= The Purple Gang (British band) =

British rock band

The Purple Gang are a British rock band active intermittently since the 1960s. They were originally associated with the London psychedelic scene. They released their debut album, The Purple Gang Strikes in 1968, with one track, "Granny Takes a Trip" banned from being broadcast by the BBC.

==History==
Although they were associated with the London psychedelic music scene, they originated in Stockport, then in Cheshire, as The Young Contemporaries jugband. The band adopted the name, The Purple Gang, when they changed their image to the well-dressed, clean-cut "gangster" style in the 1960s. In London, they engaged Joe Boyd as their record producer, and shared a studio with Pink Floyd as they recorded their first single, "Granny Takes A Trip", named after the eponymous shop in the Kings Road, London. Pink Floyd were making their own first single, "Arnold Layne", at the time.

The BBC spotted the word 'trip' in the title and, assuming it to be a reference to LSD, banned the record from their airwaves. Also noting that the band's lead singer at the time (Pete Walker) was nicknamed 'Lucifer', the BBC Controller said "... a song with a dubious title designed to corrupt the nation's youth – and a band that boasts a warlock for a singer will not be tolerated by any decent society..." An album, The Purple Gang Strikes was released in 1968, but failed to sell, although Pirate radio station DJs such as John Peel praised the group. The band continued during the early 1970s, with a slightly different line-up.

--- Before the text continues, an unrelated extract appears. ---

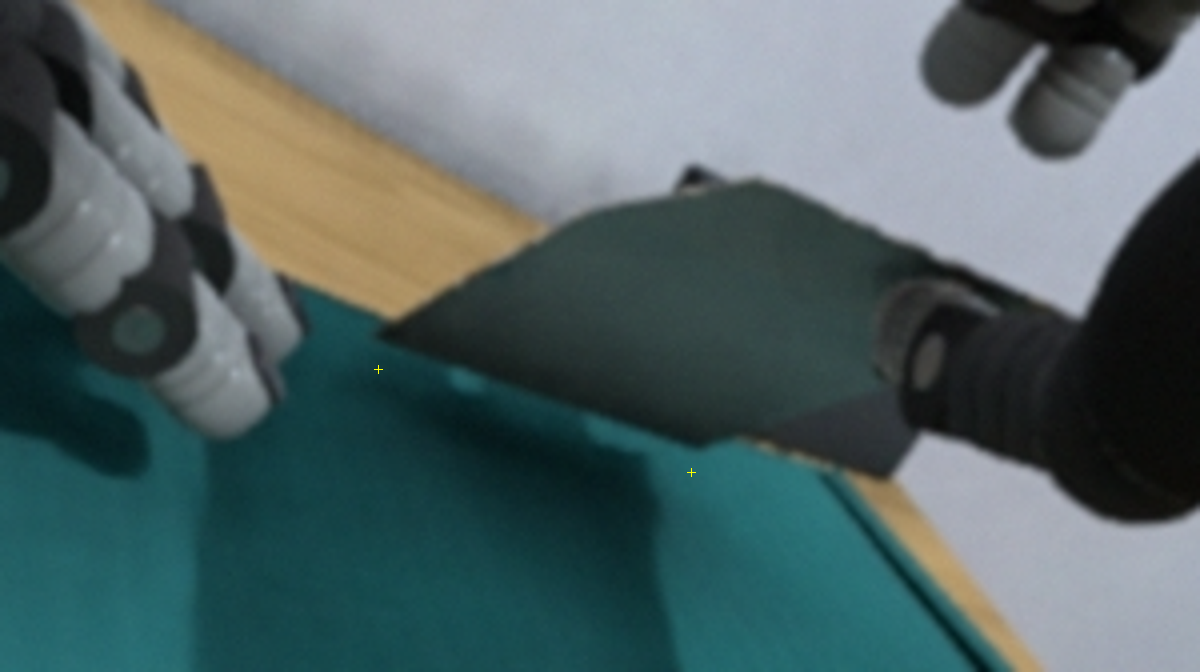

In 1998 the band reformed and recorded an album, Night of the Uncool, with several new songs by Joe Beard, some of which were produced by Gerry Robinson, the mandolin and harmonica player from the original 1967 line-up. From 1999, their new lead vocalist was Stuart Pevitt (born 27 December 1952, Sale, Cheshire, England). They enjoyed some commercial success in Eastern Europe; in Bulgaria and Hungary one of their singles, "Sunset Over the Mersey", entered the national charts.

In 2003 they re-released The Purple Gang Strikes on CD. It contained remixes of several of their 1967 songs, including the BBC-banned track "Granny Takes A Trip". Another track, "Madam Judge", was their reply to the latter's banning.

Most of their songs were written by their early members: guitarist Joe Beard (born Christopher John Beard, 28 November 1945 in Macclesfield, Cheshire), and organist Geoff Bowyer (born Geoffrey Paul Bowyer, 1948 in Leek, Staffordshire). Some other members were vocalist Pete Walker (born Peter John Walker, 1946 in Hyde, North Cheshire), jug / banjo player Ank Langley (born Trevor Langley, 1946 in Stockport, Cheshire) and mandolin / harmonica player Gerry Robinson (born David John Robinson, 1947 in Hyde). Their musical influences and styles are varied, from jug band, country and western, through psychedelic, to rock music.

The band's unofficial headquarters was The Castle Inn, Macclesfield, where they regularly practised and jammed for their enthusiastic local fans.

Beard's biography of the band, Taking the Purple - The Extraordinary Story of The Purple Gang - Granny Takes a Trip... and All That was published in 2024.

Beard and Robinson released a new CD in 2014 – We Meant No Harm.

Pevitt died of cancer in 2009, aged 56. Robinson died on 14 September 2024, aged 76.